With respect to the third element, Pugach cannot show a lack of probable cause. The finding of guilt on the harassment charge, in and of itself, affirmatively establishes that there was probable cause to prosecute the criminal case. (See, Heaney v Purdy, 29 NY2d 157, 160, supra.) Moreover, the finding and holding by the Criminal Court, following the pretrial suppression hearing, that there was probable cause to arrest on the criminal contempt charge, mandates dismissal of the malicious prosecution cause of action. A pretrial determination that the police had probable cause to arrest creates a presumption of probable cause to prosecute the criminal case. (See, Colon v City of New York, supra; see also, Jean-Mary v City of New York, 234 AD2d 515, lv denied 90 NY2d 809; Carthens v City of New York, 168 AD2d 408, 409; Lancaster v Kindor, supra.) Such presumption must be overcome by evidence establishing fraud, perjury or the withholding of evidence or other bad-faith acts. (See, Colon v City of New York, supra, at 83, citing Lee v City of Mount Vernon, 49 NY2d 1041; Brown v Roland, 215 AD2d 1000, lv dismissed 87 NY2d 861; Gisondi v Town of Harrison, 120 AD2d 48, 53.) Insofar as applicable here, Pugach’s allegations of perjury on the part of both Borja and Bancy are merely conclusory and are without requisite substantiation, sufficient to overcome the presumption of probable cause. (See, *691Kliebert v McKoan, 228 AD2d 232, lv denied 89 NY2d 802; see also, Jean-Mary v City of New York, supra; Menio v Akzo Salt, 217 AD2d 334; Brown v Roland, supra.)
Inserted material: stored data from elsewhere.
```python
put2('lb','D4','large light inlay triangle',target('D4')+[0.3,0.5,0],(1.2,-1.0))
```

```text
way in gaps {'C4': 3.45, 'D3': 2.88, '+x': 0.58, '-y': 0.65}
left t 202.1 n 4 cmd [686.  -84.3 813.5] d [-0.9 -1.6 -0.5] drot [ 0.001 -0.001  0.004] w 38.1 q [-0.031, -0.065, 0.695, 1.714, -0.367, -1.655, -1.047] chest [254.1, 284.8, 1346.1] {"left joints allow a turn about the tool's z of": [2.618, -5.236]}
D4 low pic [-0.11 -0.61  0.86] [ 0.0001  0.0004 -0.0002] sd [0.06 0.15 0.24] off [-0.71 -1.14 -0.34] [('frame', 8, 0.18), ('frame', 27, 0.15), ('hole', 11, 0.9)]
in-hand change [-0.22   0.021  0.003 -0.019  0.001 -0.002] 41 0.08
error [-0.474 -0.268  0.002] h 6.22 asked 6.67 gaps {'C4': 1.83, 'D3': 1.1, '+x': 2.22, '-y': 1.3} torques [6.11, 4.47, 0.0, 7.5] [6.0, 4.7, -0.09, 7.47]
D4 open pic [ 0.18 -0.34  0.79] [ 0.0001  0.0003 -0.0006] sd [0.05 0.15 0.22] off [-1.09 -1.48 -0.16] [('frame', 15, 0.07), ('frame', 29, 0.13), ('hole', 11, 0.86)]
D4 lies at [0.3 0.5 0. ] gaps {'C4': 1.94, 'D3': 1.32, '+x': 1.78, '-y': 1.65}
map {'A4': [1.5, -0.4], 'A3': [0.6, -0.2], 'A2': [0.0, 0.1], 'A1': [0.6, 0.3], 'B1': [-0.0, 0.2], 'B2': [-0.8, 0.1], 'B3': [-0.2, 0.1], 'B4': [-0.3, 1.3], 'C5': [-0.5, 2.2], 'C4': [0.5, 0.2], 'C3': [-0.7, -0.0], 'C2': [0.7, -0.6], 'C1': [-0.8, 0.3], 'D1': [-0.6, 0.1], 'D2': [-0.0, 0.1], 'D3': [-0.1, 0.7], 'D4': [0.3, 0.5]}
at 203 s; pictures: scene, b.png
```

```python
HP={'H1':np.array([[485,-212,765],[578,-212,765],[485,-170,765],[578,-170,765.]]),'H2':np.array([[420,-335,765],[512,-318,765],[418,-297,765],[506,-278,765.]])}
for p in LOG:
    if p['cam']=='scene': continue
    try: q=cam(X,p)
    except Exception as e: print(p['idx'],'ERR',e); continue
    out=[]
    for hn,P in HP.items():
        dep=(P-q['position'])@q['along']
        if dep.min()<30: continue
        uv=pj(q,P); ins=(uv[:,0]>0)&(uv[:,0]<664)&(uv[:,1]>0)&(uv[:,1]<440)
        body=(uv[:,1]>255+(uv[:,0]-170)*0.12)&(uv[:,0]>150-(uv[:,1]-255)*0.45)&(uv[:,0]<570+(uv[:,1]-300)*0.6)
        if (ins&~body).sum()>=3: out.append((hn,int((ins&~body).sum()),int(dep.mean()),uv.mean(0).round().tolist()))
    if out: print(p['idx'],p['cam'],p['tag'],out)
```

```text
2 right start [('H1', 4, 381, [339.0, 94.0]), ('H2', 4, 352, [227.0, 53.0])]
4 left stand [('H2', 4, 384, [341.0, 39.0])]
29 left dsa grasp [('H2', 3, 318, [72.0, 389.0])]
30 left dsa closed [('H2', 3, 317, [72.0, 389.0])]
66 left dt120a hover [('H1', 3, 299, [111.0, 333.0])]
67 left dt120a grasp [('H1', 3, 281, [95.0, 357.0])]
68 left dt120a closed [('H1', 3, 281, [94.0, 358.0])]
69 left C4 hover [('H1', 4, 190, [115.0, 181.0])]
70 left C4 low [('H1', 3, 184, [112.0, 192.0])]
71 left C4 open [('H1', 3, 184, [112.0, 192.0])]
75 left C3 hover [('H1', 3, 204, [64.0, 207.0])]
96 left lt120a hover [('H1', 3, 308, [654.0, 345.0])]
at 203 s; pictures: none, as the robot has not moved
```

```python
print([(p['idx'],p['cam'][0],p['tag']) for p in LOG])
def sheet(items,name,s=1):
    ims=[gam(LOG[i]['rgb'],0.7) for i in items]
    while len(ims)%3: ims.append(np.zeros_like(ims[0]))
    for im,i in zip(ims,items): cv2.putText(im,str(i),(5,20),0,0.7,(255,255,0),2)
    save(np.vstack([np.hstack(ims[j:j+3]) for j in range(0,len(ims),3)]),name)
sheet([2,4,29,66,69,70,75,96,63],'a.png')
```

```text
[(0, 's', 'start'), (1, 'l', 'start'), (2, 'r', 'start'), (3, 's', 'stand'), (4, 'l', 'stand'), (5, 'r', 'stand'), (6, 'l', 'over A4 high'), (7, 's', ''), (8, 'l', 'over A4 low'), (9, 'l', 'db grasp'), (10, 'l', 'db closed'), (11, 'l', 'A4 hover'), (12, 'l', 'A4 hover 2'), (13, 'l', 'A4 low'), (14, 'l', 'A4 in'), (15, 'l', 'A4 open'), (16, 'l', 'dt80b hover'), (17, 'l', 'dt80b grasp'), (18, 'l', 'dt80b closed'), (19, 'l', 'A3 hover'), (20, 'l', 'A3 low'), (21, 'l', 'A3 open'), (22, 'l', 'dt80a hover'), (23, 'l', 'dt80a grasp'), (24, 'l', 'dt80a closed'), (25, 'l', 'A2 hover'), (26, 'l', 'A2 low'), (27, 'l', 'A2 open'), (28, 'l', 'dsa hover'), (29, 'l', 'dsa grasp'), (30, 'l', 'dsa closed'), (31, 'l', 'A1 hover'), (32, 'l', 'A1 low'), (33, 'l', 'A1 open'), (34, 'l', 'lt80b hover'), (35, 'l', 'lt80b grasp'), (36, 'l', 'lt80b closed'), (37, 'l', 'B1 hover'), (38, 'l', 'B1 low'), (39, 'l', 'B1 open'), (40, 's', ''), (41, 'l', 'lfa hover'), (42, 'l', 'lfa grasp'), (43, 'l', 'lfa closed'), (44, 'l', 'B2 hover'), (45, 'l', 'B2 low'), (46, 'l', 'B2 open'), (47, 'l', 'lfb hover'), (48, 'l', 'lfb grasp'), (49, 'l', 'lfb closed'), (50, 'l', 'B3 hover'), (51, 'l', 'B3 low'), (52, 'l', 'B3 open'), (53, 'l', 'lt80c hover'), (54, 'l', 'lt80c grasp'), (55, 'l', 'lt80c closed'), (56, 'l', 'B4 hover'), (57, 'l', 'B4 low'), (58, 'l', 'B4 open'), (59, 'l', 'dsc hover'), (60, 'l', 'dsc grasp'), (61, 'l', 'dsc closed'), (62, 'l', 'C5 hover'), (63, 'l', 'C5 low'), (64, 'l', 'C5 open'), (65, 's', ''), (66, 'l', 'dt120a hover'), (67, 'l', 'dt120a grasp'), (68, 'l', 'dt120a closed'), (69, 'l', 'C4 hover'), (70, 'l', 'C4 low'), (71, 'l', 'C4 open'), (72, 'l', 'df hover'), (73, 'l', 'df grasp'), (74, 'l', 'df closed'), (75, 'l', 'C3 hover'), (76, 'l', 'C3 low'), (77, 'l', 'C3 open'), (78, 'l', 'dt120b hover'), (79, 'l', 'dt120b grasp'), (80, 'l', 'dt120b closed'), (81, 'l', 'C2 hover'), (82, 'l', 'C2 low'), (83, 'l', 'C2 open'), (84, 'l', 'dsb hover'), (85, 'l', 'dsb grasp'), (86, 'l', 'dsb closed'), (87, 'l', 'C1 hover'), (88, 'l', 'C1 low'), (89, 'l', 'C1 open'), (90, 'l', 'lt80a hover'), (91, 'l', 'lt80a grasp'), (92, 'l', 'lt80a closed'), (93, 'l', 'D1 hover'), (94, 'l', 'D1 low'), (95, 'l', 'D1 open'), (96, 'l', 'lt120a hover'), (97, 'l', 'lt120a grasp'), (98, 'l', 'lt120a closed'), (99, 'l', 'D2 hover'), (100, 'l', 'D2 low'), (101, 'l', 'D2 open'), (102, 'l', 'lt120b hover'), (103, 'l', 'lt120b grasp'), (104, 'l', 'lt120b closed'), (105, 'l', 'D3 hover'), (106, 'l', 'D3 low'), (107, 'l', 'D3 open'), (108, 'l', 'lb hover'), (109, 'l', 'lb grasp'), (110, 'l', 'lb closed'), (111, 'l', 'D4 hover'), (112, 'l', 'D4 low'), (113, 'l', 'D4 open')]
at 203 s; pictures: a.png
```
Upon the foregoing, Pugach’s second cause of action for malicious prosecution must be dismissed and, since he has failed to establish the requisite elements of a viable claim for relief, the remaining portion of the derivative fifth cause of action by Linda for loss of consortium as against Borja and Bancy must fail, and is similarly dismissed. (See, Holmes v City of New Rochelle, 190 AD2d 713, supra.)
Under the circumstances, the motions by Borja (No. 40) and Bancy (No. 45) to dismiss the second and fifth causes of action as against them are granted in all respects.